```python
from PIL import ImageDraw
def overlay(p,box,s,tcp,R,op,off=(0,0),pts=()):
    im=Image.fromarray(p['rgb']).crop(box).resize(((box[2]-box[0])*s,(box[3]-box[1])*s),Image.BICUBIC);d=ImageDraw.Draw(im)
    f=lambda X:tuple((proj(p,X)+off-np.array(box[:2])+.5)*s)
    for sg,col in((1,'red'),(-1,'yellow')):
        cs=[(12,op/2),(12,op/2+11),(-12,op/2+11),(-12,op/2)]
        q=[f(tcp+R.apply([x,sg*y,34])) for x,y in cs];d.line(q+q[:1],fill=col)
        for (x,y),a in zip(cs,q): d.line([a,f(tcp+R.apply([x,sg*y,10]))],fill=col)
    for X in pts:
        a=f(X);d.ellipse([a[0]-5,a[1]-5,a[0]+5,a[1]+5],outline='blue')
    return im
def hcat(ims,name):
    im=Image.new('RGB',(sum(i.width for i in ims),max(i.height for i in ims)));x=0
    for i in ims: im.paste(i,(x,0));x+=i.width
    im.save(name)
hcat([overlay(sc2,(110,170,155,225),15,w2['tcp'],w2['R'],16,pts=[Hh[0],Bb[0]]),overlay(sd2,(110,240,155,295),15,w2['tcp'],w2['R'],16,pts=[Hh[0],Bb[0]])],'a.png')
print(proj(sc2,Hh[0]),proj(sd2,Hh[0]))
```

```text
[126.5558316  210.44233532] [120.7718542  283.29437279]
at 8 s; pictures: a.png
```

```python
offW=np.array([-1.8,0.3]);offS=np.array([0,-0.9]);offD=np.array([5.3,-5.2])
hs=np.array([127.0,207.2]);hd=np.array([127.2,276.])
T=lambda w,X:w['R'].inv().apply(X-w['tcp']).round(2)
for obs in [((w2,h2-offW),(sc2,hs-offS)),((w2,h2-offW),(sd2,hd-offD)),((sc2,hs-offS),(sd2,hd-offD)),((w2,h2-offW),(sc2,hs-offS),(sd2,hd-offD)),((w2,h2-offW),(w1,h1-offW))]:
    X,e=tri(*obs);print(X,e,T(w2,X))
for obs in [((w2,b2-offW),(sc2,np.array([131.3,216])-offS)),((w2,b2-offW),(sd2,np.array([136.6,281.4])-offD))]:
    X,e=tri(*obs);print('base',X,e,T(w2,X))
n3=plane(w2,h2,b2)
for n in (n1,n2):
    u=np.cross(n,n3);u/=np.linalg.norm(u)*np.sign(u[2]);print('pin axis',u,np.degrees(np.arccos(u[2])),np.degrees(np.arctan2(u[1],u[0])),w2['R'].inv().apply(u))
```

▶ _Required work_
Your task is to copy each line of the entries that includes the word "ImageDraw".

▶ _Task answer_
from PIL import ImageDraw
    im=Image.fromarray(p['rgb']).crop(box).resize(((box[2]-box[0])*s,(box[3]-box[1])*s),Image.BICUBIC);d=ImageDraw.Draw(im)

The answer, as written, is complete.